Soon, he’d atone for his packmate’s pain.

Chapter Four

Awareness came swiftly
to Sylvia and on its heels, agony. The pain staggered her, slithering through her mind, squeezing until her world narrowed to a sliver of existence. Slow breath in, exhale out.

“Interesting. The bone fractures in her leg started healing before we x-rayed it. See here. Knitting together.”

Murmurs of agreement came from two other men to her left.

A scream built in her throat, fighting for release. She silenced it through sheer determination. Blackness surrounded her as she refused to open her eyes. Not yet.

“What about her hand? The guard shattered it,” another voice asked.

A near-silent whimper escaped her lips as her attention focused on the hand in question. Moving it proved impossible. She couldn’t even twitch her fingers.

What had they done to her?

A third voice chimed in, “No healing yet on the hand. Perhaps her body does prioritize. Leg is needed for escape if wounded. Hand, not as important.”

Fuck you!
she screamed in her mind, trying hard not to pant in pain.

“Hey, remember what we talked about yesterday? Well, I’m doing it. I’m inviting a friend over tonight. See if Amy is up for it.”

The shift in conversation startled her. Weren’t they discussing her injuries, the ones they gave her?

“No! Really? Does your friend already know?”

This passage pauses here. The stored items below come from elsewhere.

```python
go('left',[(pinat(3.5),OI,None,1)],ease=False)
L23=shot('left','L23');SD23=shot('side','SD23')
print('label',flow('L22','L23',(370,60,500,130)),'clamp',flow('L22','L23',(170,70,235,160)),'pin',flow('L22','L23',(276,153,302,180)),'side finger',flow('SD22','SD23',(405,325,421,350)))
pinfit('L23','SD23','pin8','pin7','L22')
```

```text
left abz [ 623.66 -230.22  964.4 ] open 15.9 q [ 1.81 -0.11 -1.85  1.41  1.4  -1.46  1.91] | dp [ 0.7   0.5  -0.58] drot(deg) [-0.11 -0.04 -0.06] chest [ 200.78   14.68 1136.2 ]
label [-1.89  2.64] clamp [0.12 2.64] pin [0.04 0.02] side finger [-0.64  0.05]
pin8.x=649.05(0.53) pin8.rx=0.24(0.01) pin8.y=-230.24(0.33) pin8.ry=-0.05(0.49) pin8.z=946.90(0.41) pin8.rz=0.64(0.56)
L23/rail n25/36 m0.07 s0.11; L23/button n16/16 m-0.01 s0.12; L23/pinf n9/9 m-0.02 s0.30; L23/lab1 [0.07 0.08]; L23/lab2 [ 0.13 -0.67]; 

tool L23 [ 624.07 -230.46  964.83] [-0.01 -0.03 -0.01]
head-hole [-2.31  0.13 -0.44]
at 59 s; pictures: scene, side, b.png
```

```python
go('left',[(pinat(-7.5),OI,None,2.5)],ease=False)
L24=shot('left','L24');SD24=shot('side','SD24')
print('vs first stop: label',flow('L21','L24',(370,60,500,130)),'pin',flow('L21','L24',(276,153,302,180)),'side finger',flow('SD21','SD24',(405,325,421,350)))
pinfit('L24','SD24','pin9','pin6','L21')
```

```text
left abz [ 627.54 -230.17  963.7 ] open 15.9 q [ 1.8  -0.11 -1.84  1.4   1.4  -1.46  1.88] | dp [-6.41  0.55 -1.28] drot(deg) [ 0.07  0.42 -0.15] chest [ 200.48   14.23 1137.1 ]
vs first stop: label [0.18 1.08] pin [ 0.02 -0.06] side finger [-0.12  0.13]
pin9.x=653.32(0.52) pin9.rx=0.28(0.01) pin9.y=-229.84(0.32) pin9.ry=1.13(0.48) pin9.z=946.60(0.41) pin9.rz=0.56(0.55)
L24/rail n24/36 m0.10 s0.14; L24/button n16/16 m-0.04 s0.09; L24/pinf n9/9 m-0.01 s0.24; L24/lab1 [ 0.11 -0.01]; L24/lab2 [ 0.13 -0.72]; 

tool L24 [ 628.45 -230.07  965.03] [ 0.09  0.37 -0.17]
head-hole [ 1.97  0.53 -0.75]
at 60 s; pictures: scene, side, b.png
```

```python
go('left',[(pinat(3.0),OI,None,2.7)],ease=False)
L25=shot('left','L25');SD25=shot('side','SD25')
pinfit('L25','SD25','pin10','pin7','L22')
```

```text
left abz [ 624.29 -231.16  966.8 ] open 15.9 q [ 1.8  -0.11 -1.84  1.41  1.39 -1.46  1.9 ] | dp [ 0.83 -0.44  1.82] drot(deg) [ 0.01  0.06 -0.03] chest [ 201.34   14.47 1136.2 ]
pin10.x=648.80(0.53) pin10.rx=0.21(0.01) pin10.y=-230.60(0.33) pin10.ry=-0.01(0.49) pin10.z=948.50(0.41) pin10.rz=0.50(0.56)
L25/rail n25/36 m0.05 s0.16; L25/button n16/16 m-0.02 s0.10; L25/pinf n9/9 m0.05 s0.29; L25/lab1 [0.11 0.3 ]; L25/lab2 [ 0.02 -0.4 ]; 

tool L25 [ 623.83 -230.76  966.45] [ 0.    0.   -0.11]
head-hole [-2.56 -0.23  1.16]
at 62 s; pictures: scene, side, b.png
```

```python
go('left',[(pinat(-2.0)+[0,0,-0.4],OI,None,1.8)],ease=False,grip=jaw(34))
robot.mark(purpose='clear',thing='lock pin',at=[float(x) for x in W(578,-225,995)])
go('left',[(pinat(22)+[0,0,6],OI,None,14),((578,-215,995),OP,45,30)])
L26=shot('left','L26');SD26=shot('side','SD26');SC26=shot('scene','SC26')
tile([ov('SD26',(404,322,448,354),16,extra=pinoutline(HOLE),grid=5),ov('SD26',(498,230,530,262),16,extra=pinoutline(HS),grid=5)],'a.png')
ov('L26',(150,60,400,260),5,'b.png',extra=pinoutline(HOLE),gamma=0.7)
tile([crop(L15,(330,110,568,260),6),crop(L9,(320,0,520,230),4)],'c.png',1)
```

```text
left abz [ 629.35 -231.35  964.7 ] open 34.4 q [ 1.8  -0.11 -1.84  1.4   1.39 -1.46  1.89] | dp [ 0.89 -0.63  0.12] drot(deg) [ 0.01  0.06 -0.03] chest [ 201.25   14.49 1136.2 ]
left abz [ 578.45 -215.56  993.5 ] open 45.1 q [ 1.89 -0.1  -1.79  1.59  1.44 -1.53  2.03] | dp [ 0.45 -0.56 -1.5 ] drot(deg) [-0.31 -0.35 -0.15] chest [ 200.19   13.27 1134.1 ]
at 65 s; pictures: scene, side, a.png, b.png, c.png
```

“Yep, she’s all for it. Said she can’t wait to fuck me and Amy.”

“Damn. You better give us details tomorrow. Better yet, see if you can get pictures.”

Rage swept through her as they laughed. Sylvia tuned them out before she lost complete control and attacked them, hurt or not. They discussed their personal lives while she laid here broken as if she meant nothing. She didn’t even warrant a full conversation.

An unsteady inhale followed by a shaky exhale as she strived for calm. Torture she could handle. The pure hatred, though, was harder to rein in.

Emotions contained and sectioned off as useless, she focused her hearing to the right. Faint breathing indicated two other people. Possibly male and facing away from her. A few moments passed with no other sounds.

Five men in total then. On a good day, these odds would’ve made her laugh.

This was not a good day.

Taking a chance, she cracked open her eyes just enough to view the room. Somehow she had missed one person. The scientist who had drugged her. He stood at the foot of her metal bed.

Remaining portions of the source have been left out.